Crónica de Maus Costumes 314

 

Sindicatos e democracia

            Aconteceu, hoje, mais uma manifestação de professores e também uma manifestação em prol da vida justa. Na verdade, se pensarmos bem, ambos os grupos lutavam pelo mesmo, ainda que em trajetos separados: uma vida mais justa.

            Desta vez não estive presente por impedimentos familiares. A primeira a que falho, desde o início da luta. Hoje culminou como começou: com a presença de cerca de cinquenta mil professores. Quero agradecer, antes de mais, aos colegas corajosos que se prontificaram a ficar em Lisboa para os três dias de vigília. Teço loas à tenacidade que evidenciam. Logo eu… Nunca apreciei acampar e nem tenho tenda…

Tenho, porém, participado nas reivindicações desde o início e tenho estado atenta ao fenómeno. A ação do S.T.O.P. foi importantíssima para desencadear a luta, porque a FENPROF demorou a compreender o acontecimento e a revolta genuína dos professores, que precisavam urgentemente de gritar e de expor a sua indignação. Terão, naturalmente, em sede própria, de refletir sobre a sua atuação e daí retirarem ilações. No entanto, tenho notado, sobretudo nas redes sociais, uma polarização em relação ao tema que me desagrada profundamente. Neste momento, para muitos, o Mário Nogueira não pode sequer respirar para ser já responsabilizado por alguma coisa, ao passo que qualquer observação que possa ser dirigida ao Pestana é entendida como um ataque feroz e absolutamente injusto, como se os professores lhe devessem a própria vida. Tem-me mostrado a experiência que não há assim tantos “Mandelas”, “Gandhis” ou “Madres Teresas” espalhados pelo mundo e tendo sempre a desconfiar dos novos D. Sebastiões que vão surgindo no panorama político. Serei eu que sou demasiado pessimista e que tenho pouquíssima confiança nos agentes políticos deste país. Considero que uma boa maioria não está genuinamente comprometido com uma causa nem com o bem comum, mas defende essencialmente aquilo que lhe poderá trazer alguma projeção mediática, desafogo económico e uma vida bastante confortável. Corro o risco de ser injusta com alguns, mas a esses, se for o caso, também não me custa nada fazer o “mea culpa”, admitir o erro e pedir desculpa.

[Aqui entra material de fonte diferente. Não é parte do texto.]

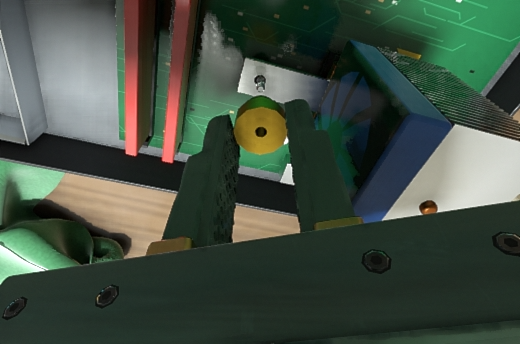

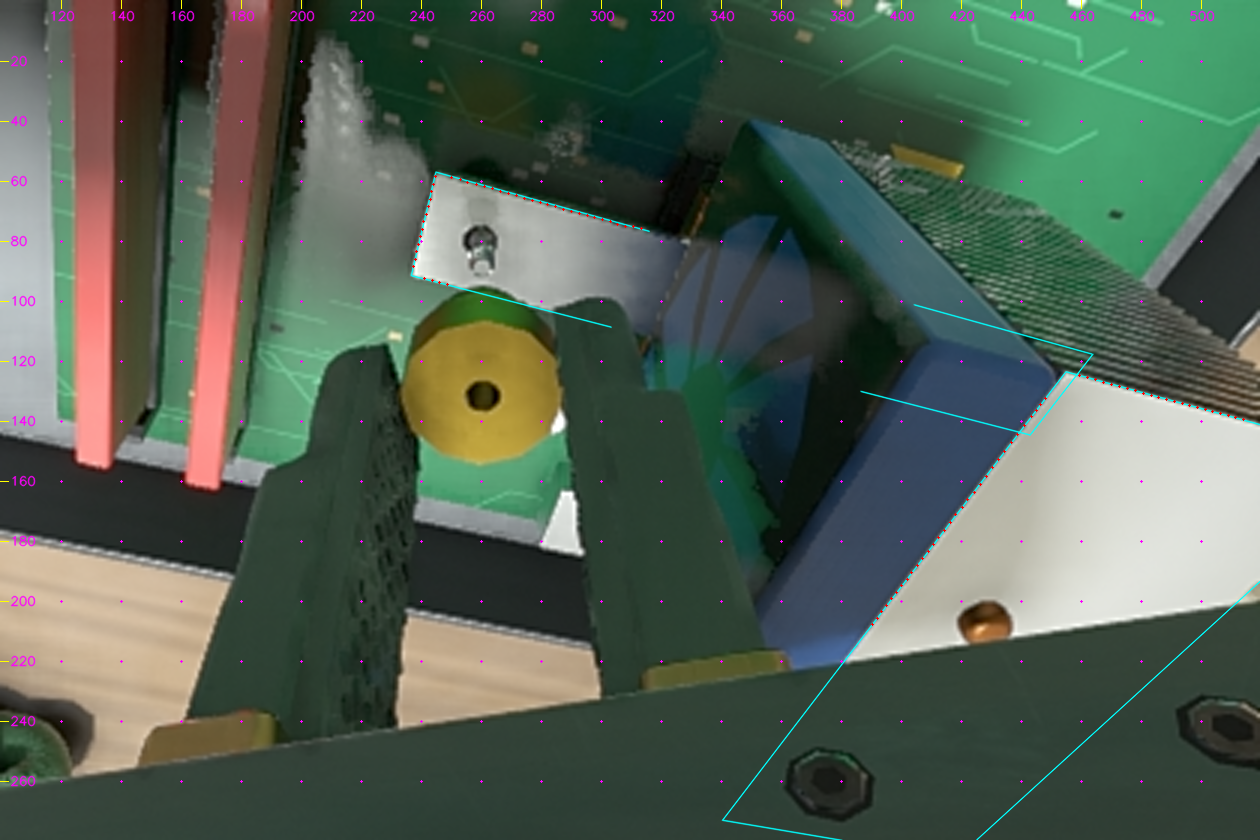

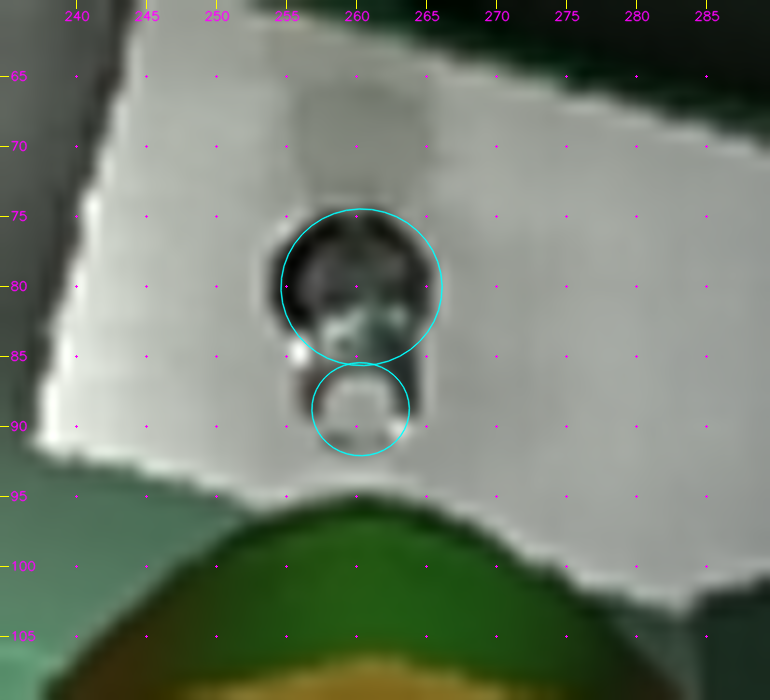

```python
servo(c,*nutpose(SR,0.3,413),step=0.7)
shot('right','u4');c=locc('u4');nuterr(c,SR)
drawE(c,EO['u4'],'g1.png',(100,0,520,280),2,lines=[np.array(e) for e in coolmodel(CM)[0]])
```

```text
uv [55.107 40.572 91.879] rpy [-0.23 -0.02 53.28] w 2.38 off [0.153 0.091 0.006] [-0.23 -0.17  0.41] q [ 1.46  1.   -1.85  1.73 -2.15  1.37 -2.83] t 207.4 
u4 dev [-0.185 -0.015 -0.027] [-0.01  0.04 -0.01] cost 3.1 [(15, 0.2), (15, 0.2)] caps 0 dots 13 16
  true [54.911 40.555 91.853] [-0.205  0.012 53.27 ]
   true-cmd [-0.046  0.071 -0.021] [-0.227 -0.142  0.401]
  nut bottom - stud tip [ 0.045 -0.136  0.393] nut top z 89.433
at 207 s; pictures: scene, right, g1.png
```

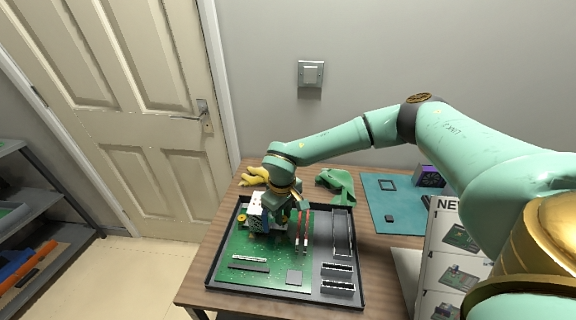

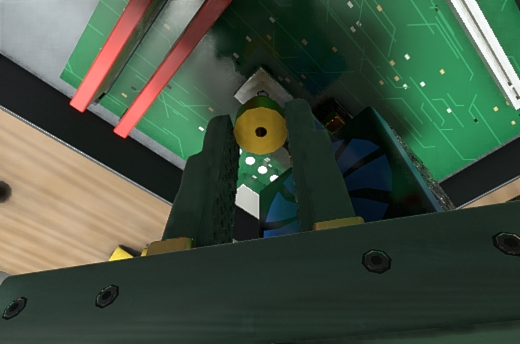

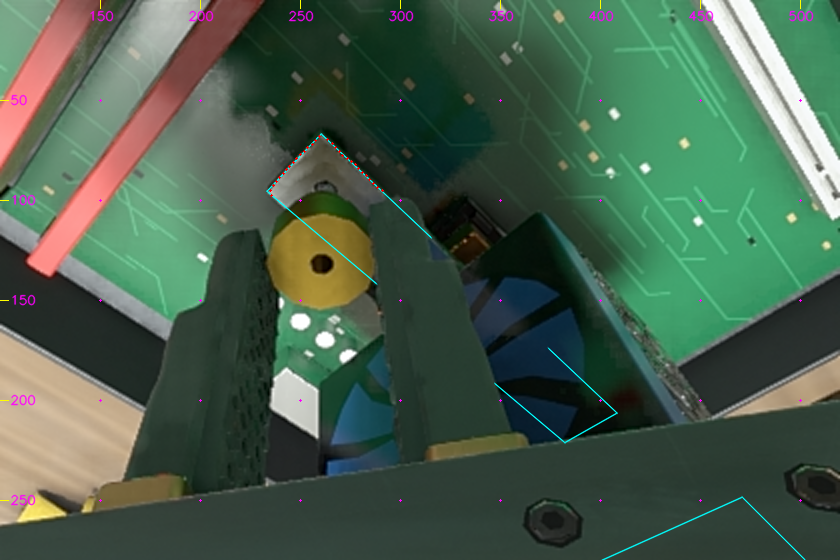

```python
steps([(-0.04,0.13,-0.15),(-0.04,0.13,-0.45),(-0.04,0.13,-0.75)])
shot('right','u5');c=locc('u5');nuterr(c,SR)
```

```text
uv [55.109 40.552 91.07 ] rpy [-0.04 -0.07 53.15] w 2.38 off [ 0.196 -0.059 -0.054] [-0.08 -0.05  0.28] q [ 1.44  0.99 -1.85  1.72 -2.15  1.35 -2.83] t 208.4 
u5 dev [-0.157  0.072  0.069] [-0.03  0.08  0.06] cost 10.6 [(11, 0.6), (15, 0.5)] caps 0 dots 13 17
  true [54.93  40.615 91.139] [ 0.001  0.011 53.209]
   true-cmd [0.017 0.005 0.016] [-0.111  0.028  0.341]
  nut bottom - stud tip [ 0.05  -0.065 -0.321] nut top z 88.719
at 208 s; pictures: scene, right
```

            Não tenho pejo em revelar que considerei e considero a manifestação de hoje um erro estratégico. Desde que começaram as reivindicações, as manifestações foram em crescendo. Estive em quatro e de uma para a outra o número de presenças aumentou tão exponencialmente que chegou aos cento e cinquenta mil. O maior número de sempre! Ora fica claro que atingir novamente este patamar será dificílimo. Significa que qualquer manifestação com um número de presenças substancialmente inferior pode ser lido como cansaço, desmobilização e desistência, o que é contraproducente à causa. Há algum cansaço, naturalmente, mas não há nem vontade de desmobilização nem de desistência. O que querem os professores? Um acordo que lhes seja favorável: um concurso justo e a recuperação do tempo de serviço efetivamente trabalhado, ainda que seja faseado. Parece-me serem estes os dois pontos fundamentais da luta. Todos os outros problemas a montante e que também são importantes podem esperar um pouco mais, porque como diz o povo, Roma e Pavia não se fizeram num dia. O senso comum sabe disso. Para isso é necessário que haja comprometimento sério nas negociações, de parte a parte. O Governo tem falhado sucessivamente com a sua. Apresenta variantes do mesmo documento, travestido de uma nova linguagem, mas que depois de analisado permanece semelhante. A atual proposta para o novo modelo de concurso é um ultraje à inteligência de qualquer professor! Inadmissível, porque o senhor ministro não tem feito outra coisa além de engonhar o processo, numa atitude pouco séria e pouco honrosa. De modo que nenhum dos representantes sindicais assinou o que quer que fosse e bem. Espero deles que não assinem qualquer acordo, principalmente um mau acordo, como em tempos disse o Senhor João Costa, respaldado por uma maioria absoluta que ainda hoje me deixa agastada…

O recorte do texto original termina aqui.